Leah: Yeah. So, there are clubs that are started all over the place. They start to show up in 1789. They kind of take off in the very early 1790s to 1790, 1791. Before, there are clubs that are specific to women, a number of these clubs are, you know, fraternal clubs, meaning they accept both men and women. So, for instance, you get the Fraternal Society of Patriots of Both Sexes, [laughs]  you know, with this incredibly… This title that kind of makes it clear that they are accepting both men and women, and that was on purpose, right? Because part of revolutionary thinking is saying, “Okay, women should be in this as well.” Not everyone agrees with this, but a lot of people think about this. 

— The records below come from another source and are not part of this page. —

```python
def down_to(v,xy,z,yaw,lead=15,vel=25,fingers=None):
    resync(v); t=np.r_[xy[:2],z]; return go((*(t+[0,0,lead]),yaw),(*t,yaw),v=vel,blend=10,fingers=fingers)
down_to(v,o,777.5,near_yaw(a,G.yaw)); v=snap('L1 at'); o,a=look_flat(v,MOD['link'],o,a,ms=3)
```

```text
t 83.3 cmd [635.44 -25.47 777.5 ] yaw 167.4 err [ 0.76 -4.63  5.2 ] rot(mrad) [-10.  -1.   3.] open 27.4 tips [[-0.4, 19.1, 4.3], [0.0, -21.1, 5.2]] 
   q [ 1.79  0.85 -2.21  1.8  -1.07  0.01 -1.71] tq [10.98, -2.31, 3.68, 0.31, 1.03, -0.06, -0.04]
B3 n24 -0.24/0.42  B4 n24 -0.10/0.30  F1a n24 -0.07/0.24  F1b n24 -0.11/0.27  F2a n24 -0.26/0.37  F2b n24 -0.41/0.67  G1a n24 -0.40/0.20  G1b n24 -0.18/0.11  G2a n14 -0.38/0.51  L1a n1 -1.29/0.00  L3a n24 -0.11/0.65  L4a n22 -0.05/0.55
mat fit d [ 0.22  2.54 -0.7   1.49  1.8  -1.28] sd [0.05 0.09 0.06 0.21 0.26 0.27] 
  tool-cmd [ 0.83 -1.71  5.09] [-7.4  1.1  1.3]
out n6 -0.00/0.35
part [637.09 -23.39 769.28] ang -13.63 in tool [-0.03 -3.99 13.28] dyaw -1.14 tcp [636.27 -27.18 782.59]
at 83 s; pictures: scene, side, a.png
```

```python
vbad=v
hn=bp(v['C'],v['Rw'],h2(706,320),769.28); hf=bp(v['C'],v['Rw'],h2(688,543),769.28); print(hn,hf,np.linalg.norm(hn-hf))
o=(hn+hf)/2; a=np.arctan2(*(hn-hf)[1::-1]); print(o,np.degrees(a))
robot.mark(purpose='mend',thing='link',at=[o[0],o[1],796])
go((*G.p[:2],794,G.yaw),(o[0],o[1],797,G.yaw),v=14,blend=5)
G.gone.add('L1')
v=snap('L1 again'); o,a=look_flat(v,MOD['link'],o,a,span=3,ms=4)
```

The clubs start mostly outside of Paris, but then they start to, you know, show up in Paris as well. That particular club that you’re talking about, the Society of the Friends of Truth, Etta Palm starts that. She’s a Dutch woman living in France, she is a radical feminist. Olympe de Gouges is also a radical feminist. Etta Palm believes in, you know, voting rights for women, women’s suffrage, equal civic rights, and she starts a female version of the Society of the Friends of Truth. There had also been a male counterpart, but Etta Palm starts this female one. I think Olympe de Gouges— It’s not clear to me, Ann, if we can just take a little side note here, it’s not clear to me whether she belonged to this club, actually. Some people think that she did, but her relationship to the clubs is a little bit unclear. 

Ann: Okay. No, and that’s good to know and that’s good to clarify. This is also, like, just everything that we’ve been talking about, kind of, the chaos of what was happening. It’s like, we don’t know what everybody was doing at the time. 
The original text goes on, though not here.